Dcycle Blog

Setting up Gerrit with a git repo

December 04, 2014

Gerrit is a free open-source code review platform created by Google. In this post we will set up Gerrit with a Git repo.

Step 1: install Gerrit

See this post for instructions on how to install Gerrit on CentOS. We will assume that your Gerrit instance is available at http://gerrit.example.com:8080.

Step 2: Set the canonical URL

Make sure the canonical web url is correctly set to http://gerrit.example.com:8080. This is required to log into the web interface.

vi /srv/gerrit/etc/gerrit.config

Once that is done, restart gerrit

/srv/gerrit/bin/gerrit.sh restart

Step 3: log into Gerrit

Gerrit relies on OpenID, and because of this bug Google does not qualify as of this writing. You have to use an alternate “supported” OpenID provider such as Yahoo, which we’ll use here: open a Yahoo account which you will use to log into Gerrit. To create the first account, visit your Gerrit front page and create your account by clicking “Register”.

Add your name and your public ssh key.

It is important to set your username as well in order to be able to clone and push git repos.

Important note: I could not figure out how to disable registration of new users to Gerrit, so it is important to set access rules at the project level.

Step 4: Understanding how Gerrit works.

Gerrit seems to be designed to manage git repos, rather than tack onto an existing workflow (like Phabricator). I looked this up and it seems that Gerrit requires you to host your Git repo on the Gerrit server itself.

If you are already hosting your git repos on Stash, or Gitolite, or GitHub, you might want to experiment using mirroring or some other technique, but for this demo I will make Gerrit the canonical git provider for my repo.

According to Using Gerrit and Git (video), reviews are at the commit level (5 commits = 5 reviews), which may or may not be in line with your shop’s practices. The idea is that we want to force developers to squash commits into valuable units for better commit log. We’ll see how later on.

Step 5: Move your canonical git repo to Gerrit

Wherever your current git repo is now, the only way I could get Gerrit to work was to move the Git repo to Gerrit, although there is a discussion about this (and maybe some workaround).

So: first thing to do is to log into Gerrit and move to Gerrit’s git folder. If you followed these instructions to install Gerrit, your git directory on Gerrit will be at /root/git. This is not an ideal location, and is probably not secure, but if you are just evaluating Gerrit with some dummy repositories, it will do.

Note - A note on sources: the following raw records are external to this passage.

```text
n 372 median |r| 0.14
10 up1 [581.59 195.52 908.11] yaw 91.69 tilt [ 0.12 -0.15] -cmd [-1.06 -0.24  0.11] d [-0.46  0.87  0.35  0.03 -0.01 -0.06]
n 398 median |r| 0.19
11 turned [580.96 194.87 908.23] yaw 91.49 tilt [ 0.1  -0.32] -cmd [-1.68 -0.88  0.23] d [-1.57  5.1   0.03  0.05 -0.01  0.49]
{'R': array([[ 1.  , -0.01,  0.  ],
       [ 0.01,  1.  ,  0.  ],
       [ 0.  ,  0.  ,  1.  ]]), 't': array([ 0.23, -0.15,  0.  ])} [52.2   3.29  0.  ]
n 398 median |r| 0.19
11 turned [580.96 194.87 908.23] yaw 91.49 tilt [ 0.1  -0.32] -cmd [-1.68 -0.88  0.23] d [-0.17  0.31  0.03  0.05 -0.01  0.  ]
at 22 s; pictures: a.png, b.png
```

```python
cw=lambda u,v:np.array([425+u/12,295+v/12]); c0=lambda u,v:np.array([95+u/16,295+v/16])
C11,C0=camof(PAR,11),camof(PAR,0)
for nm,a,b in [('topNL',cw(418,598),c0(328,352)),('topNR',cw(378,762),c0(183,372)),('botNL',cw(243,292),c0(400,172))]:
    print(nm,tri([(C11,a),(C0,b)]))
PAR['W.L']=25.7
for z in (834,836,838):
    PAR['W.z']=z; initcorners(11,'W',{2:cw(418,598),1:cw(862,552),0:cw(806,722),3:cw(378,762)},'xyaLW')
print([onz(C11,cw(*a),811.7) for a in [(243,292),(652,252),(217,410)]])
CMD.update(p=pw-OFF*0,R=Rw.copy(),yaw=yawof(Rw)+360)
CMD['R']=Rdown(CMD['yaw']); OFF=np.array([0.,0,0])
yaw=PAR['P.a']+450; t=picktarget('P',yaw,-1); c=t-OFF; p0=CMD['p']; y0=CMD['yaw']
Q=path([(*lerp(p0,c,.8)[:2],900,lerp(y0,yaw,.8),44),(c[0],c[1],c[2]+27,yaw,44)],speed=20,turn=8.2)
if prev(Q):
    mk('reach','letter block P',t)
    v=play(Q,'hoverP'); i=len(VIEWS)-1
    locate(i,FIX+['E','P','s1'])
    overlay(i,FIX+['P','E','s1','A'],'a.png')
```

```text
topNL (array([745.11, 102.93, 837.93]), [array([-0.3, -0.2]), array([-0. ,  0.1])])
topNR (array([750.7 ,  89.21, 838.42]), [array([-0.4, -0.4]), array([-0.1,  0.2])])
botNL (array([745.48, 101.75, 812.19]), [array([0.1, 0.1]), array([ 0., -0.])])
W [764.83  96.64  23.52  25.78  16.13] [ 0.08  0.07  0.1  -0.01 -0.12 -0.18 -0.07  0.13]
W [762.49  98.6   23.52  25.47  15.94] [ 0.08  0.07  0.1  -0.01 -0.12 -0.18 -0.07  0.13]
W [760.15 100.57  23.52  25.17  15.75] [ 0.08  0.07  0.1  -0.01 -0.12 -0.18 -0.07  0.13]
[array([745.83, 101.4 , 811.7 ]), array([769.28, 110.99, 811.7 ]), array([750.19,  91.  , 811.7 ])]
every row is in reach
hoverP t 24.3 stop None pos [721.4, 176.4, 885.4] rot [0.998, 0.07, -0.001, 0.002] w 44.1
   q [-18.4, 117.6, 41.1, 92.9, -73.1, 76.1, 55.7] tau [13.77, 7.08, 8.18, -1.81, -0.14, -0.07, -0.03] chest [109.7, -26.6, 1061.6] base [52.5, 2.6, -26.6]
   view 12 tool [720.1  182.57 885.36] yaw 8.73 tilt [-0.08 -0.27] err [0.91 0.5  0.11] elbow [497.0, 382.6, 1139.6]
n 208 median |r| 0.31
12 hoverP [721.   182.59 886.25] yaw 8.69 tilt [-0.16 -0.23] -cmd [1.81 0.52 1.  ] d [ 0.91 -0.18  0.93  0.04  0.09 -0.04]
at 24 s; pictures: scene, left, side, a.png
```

As described here, you will need to create a local copy of your external git repo. Gerrit’s local copy will become the canonical git repo for your project. Here is an example with one of my projects on GitHub:

  • Start by going to Projects > Create new project and create a new project whatever.git. This will create a new empty git repo on your server at /root/git/whatever.git.
  • Now log onto your Gerrit server in the command line and replace the git repo just created with a clone of your bare git repo:

    cd /root/git # I know, this is not ideal, it’s just for evaluation! rm -rf whatever.git git clone –bare https://github.com/alberto56/drupal7ci_stage2.git whatever.git

The above will work because I’m cloning an open source directory. You might need to create an ssh key pair for Gerrit to connect to your git repo if it is not publicly available, but that’s outside the scope of this article.